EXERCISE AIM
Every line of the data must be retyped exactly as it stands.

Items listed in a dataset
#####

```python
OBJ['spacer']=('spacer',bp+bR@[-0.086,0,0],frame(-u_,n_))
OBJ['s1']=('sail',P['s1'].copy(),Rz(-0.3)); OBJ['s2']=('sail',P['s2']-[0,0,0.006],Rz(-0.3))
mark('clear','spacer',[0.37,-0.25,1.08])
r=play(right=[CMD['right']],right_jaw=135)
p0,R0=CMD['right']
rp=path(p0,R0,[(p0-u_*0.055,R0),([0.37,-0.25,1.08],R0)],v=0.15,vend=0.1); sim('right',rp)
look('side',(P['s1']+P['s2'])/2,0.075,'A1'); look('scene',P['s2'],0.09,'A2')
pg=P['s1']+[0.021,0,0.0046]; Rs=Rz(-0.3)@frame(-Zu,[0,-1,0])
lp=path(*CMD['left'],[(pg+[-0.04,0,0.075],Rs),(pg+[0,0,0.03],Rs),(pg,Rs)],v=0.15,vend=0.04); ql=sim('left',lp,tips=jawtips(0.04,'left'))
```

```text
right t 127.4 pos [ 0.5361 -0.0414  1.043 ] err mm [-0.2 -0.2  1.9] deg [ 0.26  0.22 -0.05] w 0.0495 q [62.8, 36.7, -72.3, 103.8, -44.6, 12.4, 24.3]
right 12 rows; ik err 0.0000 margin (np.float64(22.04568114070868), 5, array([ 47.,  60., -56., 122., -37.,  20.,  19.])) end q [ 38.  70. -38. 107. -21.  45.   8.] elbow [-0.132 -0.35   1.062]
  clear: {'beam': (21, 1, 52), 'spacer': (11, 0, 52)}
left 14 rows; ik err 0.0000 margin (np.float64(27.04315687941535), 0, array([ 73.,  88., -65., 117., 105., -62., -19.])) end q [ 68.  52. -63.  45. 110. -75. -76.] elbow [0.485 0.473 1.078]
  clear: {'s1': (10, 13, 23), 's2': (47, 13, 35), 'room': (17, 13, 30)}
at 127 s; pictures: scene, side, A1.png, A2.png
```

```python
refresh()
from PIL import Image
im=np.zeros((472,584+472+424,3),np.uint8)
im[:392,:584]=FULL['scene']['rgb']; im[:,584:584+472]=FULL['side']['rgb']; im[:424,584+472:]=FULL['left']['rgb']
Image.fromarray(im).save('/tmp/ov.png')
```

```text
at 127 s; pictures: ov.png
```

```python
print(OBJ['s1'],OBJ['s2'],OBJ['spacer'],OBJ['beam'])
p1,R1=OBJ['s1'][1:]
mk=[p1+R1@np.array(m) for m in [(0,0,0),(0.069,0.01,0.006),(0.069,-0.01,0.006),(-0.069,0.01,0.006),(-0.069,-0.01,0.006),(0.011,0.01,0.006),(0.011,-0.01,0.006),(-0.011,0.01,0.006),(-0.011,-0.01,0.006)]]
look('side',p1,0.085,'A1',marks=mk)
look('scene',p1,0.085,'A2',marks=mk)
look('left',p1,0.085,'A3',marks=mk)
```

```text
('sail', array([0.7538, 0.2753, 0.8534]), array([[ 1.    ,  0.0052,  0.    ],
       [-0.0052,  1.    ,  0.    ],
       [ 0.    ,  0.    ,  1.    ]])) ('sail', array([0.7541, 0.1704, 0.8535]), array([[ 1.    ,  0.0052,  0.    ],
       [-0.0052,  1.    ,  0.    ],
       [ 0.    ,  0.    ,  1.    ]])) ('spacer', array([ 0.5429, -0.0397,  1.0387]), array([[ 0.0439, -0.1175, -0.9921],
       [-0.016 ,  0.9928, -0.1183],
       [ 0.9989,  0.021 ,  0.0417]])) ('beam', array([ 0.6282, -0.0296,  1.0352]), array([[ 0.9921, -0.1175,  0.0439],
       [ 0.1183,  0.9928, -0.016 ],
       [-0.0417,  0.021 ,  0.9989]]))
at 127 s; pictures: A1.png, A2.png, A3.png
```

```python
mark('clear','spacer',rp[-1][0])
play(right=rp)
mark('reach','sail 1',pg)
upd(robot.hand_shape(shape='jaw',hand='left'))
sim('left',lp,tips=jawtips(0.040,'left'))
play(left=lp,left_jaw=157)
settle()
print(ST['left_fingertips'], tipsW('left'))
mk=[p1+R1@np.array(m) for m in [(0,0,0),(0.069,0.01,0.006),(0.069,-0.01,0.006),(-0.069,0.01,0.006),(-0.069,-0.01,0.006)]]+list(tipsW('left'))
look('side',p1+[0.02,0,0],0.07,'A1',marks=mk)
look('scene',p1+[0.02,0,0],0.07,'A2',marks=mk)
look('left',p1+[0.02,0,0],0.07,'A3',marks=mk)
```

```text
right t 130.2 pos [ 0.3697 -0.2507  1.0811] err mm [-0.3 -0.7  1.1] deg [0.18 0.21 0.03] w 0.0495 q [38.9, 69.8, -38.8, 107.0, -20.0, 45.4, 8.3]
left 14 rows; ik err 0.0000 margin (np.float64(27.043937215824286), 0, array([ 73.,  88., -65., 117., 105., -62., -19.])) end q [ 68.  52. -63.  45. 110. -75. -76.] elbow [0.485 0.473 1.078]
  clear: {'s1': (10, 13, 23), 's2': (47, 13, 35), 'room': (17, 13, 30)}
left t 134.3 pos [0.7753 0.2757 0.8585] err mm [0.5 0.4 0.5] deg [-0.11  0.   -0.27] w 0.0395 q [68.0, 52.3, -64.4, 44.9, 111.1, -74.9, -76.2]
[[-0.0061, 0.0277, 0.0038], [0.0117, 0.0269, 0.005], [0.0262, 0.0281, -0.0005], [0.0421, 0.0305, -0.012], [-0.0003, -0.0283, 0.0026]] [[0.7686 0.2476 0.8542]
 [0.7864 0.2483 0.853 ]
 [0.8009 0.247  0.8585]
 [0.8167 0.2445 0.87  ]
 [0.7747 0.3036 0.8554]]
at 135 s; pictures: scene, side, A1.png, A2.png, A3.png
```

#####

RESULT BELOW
```python
OBJ['spacer']=('spacer',bp+bR@[-0.086,0,0],frame(-u_,n_))
OBJ['s1']=('sail',P['s1'].copy(),Rz(-0.3)); OBJ['s2']=('sail',P['s2']-[0,0,0.006],Rz(-0.3))
mark('clear','spacer',[0.37,-0.25,1.08])
r=play(right=[CMD['right']],right_jaw=135)
p0,R0=CMD['right']
rp=path(p0,R0,[(p0-u_*0.055,R0),([0.37,-0.25,1.08],R0)],v=0.15,vend=0.1); sim('right',rp)
look('side',(P['s1']+P['s2'])/2,0.075,'A1'); look('scene',P['s2'],0.09,'A2')
pg=P['s1']+[0.021,0,0.0046]; Rs=Rz(-0.3)@frame(-Zu,[0,-1,0])
lp=path(*CMD['left'],[(pg+[-0.04,0,0.075],Rs),(pg+[0,0,0.03],Rs),(pg,Rs)],v=0.15,vend=0.04); ql=sim('left',lp,tips=jawtips(0.04,'left'))
```

```text
right t 127.4 pos [ 0.5361 -0.0414  1.043 ] err mm [-0.2 -0.2  1.9] deg [ 0.26  0.22 -0.05] w 0.0495 q [62.8, 36.7, -72.3, 103.8, -44.6, 12.4, 24.3]
right 12 rows; ik err 0.0000 margin (np.float64(22.04568114070868), 5, array([ 47.,  60., -56., 122., -37.,  20.,  19.])) end q [ 38.  70. -38. 107. -21.  45.   8.] elbow [-0.132 -0.35   1.062]
  clear: {'beam': (21, 1, 52), 'spacer': (11, 0, 52)}
left 14 rows; ik err 0.0000 margin (np.float64(27.04315687941535), 0, array([ 73.,  88., -65., 117., 105., -62., -19.])) end q [ 68.  52. -63.  45. 110. -75. -76.] elbow [0.485 0.473 1.078]
  clear: {'s1': (10, 13, 23), 's2': (47, 13, 35), 'room': (17, 13, 30)}
at 127 s; pictures: scene, side, A1.png, A2.png
```

```python
refresh()
from PIL import Image
im=np.zeros((472,584+472+424,3),np.uint8)
im[:392,:584]=FULL['scene']['rgb']; im[:,584:584+472]=FULL['side']['rgb']; im[:424,584+472:]=FULL['left']['rgb']
Image.fromarray(im).save('/tmp/ov.png')
```

```text
at 127 s; pictures: ov.png
```

```python
print(OBJ['s1'],OBJ['s2'],OBJ['spacer'],OBJ['beam'])
p1,R1=OBJ['s1'][1:]
mk=[p1+R1@np.array(m) for m in [(0,0,0),(0.069,0.01,0.006),(0.069,-0.01,0.006),(-0.069,0.01,0.006),(-0.069,-0.01,0.006),(0.011,0.01,0.006),(0.011,-0.01,0.006),(-0.011,0.01,0.006),(-0.011,-0.01,0.006)]]
look('side',p1,0.085,'A1',marks=mk)
look('scene',p1,0.085,'A2',marks=mk)
look('left',p1,0.085,'A3',marks=mk)
```

```text
('sail', array([0.7538, 0.2753, 0.8534]), array([[ 1.    ,  0.0052,  0.    ],
       [-0.0052,  1.    ,  0.    ],
       [ 0.    ,  0.    ,  1.    ]])) ('sail', array([0.7541, 0.1704, 0.8535]), array([[ 1.    ,  0.0052,  0.    ],
       [-0.0052,  1.    ,  0.    ],
       [ 0.    ,  0.    ,  1.    ]])) ('spacer', array([ 0.5429, -0.0397,  1.0387]), array([[ 0.0439, -0.1175, -0.9921],
       [-0.016 ,  0.9928, -0.1183],
       [ 0.9989,  0.021 ,  0.0417]])) ('beam', array([ 0.6282, -0.0296,  1.0352]), array([[ 0.9921, -0.1175,  0.0439],
       [ 0.1183,  0.9928, -0.016 ],
       [-0.0417,  0.021 ,  0.9989]]))
at 127 s; pictures: A1.png, A2.png, A3.png
```

```python
mark('clear','spacer',rp[-1][0])
play(right=rp)
mark('reach','sail 1',pg)
upd(robot.hand_shape(shape='jaw',hand='left'))
sim('left',lp,tips=jawtips(0.040,'left'))
play(left=lp,left_jaw=157)
settle()
print(ST['left_fingertips'], tipsW('left'))
mk=[p1+R1@np.array(m) for m in [(0,0,0),(0.069,0.01,0.006),(0.069,-0.01,0.006),(-0.069,0.01,0.006),(-0.069,-0.01,0.006)]]+list(tipsW('left'))
look('side',p1+[0.02,0,0],0.07,'A1',marks=mk)
look('scene',p1+[0.02,0,0],0.07,'A2',marks=mk)
look('left',p1+[0.02,0,0],0.07,'A3',marks=mk)
```

```text
right t 130.2 pos [ 0.3697 -0.2507  1.0811] err mm [-0.3 -0.7  1.1] deg [0.18 0.21 0.03] w 0.0495 q [38.9, 69.8, -38.8, 107.0, -20.0, 45.4, 8.3]
left 14 rows; ik err 0.0000 margin (np.float64(27.043937215824286), 0, array([ 73.,  88., -65., 117., 105., -62., -19.])) end q [ 68.  52. -63.  45. 110. -75. -76.] elbow [0.485 0.473 1.078]
  clear: {'s1': (10, 13, 23), 's2': (47, 13, 35), 'room': (17, 13, 30)}
left t 134.3 pos [0.7753 0.2757 0.8585] err mm [0.5 0.4 0.5] deg [-0.11  0.   -0.27] w 0.0395 q [68.0, 52.3, -64.4, 44.9, 111.1, -74.9, -76.2]
[[-0.0061, 0.0277, 0.0038], [0.0117, 0.0269, 0.005], [0.0262, 0.0281, -0.0005], [0.0421, 0.0305, -0.012], [-0.0003, -0.0283, 0.0026]] [[0.7686 0.2476 0.8542]
 [0.7864 0.2483 0.853 ]
 [0.8009 0.247  0.8585]
 [0.8167 0.2445 0.87  ]
 [0.7747 0.3036 0.8554]]
at 135 s; pictures: scene, side, A1.png, A2.png, A3.png
```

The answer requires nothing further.